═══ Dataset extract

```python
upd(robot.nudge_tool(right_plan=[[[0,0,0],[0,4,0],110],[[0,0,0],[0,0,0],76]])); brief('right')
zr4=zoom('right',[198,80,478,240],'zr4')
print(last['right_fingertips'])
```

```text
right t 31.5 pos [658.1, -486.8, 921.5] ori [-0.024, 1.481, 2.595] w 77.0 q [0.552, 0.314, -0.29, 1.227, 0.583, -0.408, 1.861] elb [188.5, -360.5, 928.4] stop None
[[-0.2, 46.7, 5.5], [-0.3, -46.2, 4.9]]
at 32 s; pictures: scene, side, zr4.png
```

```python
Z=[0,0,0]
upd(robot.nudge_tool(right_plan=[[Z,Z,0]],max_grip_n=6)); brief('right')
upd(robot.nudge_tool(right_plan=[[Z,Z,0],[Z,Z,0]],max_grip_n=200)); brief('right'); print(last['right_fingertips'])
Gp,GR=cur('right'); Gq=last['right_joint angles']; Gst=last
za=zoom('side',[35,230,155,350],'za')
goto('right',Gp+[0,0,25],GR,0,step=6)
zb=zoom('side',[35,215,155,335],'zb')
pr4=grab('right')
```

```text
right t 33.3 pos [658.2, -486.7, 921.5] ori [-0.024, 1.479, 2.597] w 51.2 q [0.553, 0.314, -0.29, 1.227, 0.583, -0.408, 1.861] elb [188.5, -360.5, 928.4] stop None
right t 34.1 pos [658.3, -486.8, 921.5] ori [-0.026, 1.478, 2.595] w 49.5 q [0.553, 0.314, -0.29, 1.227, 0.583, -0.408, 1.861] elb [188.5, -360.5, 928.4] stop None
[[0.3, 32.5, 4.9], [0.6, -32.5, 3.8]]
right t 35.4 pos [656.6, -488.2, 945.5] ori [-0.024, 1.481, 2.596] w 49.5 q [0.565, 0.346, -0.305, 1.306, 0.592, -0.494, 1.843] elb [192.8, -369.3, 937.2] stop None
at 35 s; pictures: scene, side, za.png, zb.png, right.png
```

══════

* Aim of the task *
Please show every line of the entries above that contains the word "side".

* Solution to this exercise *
at 32 s; pictures: scene, side, zr4.png
za=zoom('side',[35,230,155,350],'za')
zb=zoom('side',[35,215,155,335],'zb')
at 35 s; pictures: scene, side, za.png, zb.png, right.png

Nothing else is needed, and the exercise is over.